When asked his opinion, Prime Minister Scott Morrison said the decision was the remit of the Victorian government.

People wait in line for a Covid-19 test at Southport on the Gold Coast in Australia

Mr Morrison, under pressure at the start of an election year, has sought to reassure voters that his Liberal-National Party coalition has the situation under control, while keeping tight control on the purse strings.

"There are no silver bullets here," Mr Morrison told reporters ahead of a meeting of national cabinet, the group of federal and state and territory leaders tasked with handling the pandemic.

"You've just got to work the problem, work it together and push through."

Officials reported a record 64,774 new cases, the majority in New South Wales and Victoria, the country's most populous states. That easily exceeded the previous day's national tally of around 47,800.

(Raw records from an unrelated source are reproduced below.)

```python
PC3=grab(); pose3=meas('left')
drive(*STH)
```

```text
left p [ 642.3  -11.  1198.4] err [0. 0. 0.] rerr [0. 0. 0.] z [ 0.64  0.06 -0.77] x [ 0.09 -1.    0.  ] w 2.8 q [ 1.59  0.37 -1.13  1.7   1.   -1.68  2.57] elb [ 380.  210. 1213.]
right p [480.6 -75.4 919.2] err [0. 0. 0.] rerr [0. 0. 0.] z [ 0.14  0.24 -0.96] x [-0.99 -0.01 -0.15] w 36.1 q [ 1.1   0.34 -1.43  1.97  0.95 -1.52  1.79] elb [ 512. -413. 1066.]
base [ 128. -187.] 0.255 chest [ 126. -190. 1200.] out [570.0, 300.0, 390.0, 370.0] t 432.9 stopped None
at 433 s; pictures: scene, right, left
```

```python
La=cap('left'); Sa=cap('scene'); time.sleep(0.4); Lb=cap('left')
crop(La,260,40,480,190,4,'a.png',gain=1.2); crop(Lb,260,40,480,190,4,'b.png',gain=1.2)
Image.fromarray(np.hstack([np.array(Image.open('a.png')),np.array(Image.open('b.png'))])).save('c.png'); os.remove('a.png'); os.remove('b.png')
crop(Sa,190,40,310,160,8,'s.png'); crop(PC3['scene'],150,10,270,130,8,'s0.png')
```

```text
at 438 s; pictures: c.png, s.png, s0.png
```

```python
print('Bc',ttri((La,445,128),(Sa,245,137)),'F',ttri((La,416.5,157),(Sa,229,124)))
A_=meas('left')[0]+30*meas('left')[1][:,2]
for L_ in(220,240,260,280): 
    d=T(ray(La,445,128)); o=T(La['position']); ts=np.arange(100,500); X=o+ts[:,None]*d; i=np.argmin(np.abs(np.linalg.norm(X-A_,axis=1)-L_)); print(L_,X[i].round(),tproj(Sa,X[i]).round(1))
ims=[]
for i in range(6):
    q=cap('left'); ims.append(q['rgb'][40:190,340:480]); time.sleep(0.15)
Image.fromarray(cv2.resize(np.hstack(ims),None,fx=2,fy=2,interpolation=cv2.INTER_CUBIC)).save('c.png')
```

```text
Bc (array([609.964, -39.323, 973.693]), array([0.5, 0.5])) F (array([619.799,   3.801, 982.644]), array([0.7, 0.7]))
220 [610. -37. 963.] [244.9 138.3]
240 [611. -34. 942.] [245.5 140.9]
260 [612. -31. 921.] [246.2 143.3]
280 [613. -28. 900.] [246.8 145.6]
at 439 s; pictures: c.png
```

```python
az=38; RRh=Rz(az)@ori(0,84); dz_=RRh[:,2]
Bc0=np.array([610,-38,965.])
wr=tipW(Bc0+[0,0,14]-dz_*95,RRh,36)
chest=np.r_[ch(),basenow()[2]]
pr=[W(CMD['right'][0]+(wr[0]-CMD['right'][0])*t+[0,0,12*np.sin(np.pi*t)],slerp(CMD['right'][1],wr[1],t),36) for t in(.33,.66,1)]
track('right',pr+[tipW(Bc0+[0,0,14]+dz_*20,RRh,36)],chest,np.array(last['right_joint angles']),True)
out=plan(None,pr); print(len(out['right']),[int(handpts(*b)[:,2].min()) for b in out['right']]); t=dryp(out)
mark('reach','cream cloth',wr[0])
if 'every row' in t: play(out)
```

Total infections have surged more than 50 times from around 1,200 since late November, when the first Omicron case was detected in the country.

People admitted to hospitals in New South Wales and Victoria rose 10% over the previous day, and authorities warned those numbers would rise further over the next several weeks.

Australia has recorded more than 612,000 cases and 2,290 deaths since the coronavirus pandemic began, with more than half of those infections reported over the past two weeks.